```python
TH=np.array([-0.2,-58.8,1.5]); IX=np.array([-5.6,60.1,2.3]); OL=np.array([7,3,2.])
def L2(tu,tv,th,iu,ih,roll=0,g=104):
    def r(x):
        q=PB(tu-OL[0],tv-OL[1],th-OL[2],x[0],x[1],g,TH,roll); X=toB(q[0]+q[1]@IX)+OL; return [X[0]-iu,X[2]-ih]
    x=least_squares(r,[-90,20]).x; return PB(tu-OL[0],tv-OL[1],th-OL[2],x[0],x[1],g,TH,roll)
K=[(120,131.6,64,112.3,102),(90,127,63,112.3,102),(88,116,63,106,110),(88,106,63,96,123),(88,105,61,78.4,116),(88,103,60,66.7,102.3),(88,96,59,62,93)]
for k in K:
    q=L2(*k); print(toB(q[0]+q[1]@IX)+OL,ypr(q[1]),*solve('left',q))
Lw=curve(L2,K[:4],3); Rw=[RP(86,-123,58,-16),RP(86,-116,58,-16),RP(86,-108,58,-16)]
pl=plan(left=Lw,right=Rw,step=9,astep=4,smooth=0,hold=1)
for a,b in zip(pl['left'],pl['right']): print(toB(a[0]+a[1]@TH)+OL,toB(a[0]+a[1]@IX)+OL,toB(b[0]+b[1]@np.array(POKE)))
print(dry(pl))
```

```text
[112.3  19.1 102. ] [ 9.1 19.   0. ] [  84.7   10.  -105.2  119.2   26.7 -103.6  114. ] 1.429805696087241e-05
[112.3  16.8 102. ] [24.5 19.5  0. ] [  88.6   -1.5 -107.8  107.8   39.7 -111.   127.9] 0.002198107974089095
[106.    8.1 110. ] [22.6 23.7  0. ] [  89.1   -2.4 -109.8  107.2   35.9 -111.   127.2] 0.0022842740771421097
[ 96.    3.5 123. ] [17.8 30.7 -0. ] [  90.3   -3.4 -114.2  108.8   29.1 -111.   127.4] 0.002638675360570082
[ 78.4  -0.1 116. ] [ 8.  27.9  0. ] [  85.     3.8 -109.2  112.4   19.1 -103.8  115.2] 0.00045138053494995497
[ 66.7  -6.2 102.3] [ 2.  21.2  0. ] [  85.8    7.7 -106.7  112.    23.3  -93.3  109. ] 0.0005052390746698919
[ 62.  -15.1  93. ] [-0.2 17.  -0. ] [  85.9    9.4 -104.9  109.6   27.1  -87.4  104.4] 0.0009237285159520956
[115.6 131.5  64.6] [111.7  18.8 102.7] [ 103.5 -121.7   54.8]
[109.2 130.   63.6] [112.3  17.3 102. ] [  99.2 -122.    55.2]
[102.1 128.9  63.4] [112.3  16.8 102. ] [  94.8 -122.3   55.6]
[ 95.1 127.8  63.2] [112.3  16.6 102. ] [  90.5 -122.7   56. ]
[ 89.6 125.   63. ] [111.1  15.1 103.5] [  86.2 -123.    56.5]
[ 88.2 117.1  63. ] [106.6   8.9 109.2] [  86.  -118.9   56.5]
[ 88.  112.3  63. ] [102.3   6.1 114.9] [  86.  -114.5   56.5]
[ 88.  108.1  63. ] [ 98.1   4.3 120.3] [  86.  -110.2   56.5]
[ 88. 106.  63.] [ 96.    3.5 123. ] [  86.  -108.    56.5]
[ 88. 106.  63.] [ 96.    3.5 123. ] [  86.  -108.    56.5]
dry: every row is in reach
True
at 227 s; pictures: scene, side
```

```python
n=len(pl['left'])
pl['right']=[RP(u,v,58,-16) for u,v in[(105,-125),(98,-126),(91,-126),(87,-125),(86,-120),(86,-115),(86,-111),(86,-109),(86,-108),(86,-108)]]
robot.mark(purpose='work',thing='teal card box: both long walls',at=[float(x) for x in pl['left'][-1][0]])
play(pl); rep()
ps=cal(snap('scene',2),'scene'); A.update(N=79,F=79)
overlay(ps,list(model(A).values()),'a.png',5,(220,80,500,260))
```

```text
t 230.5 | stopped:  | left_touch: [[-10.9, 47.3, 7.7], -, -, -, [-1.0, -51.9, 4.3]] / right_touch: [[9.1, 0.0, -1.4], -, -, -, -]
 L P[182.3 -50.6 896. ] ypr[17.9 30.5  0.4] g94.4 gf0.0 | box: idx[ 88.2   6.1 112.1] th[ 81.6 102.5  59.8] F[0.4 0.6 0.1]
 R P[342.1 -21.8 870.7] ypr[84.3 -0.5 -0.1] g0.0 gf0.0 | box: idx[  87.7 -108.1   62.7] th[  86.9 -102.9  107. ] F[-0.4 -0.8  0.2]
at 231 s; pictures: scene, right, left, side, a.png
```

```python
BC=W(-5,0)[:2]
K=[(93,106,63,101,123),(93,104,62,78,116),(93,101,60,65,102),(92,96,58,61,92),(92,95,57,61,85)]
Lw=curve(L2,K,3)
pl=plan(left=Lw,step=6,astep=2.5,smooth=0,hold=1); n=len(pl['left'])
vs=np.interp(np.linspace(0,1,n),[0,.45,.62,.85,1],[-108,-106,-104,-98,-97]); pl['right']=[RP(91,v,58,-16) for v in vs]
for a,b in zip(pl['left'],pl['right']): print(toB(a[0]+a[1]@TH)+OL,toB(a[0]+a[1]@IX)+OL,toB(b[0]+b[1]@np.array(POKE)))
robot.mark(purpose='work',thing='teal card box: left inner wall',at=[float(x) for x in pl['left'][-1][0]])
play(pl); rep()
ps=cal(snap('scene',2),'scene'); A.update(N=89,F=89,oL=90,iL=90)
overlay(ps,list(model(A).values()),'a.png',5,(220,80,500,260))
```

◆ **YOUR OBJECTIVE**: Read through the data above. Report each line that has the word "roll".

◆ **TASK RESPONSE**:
def L2(tu,tv,th,iu,ih,roll=0,g=104):
        q=PB(tu-OL[0],tv-OL[1],th-OL[2],x[0],x[1],g,TH,roll); X=toB(q[0]+q[1]@IX)+OL; return [X[0]-iu,X[2]-ih]
    x=least_squares(r,[-90,20]).x; return PB(tu-OL[0],tv-OL[1],th-OL[2],x[0],x[1],g,TH,roll)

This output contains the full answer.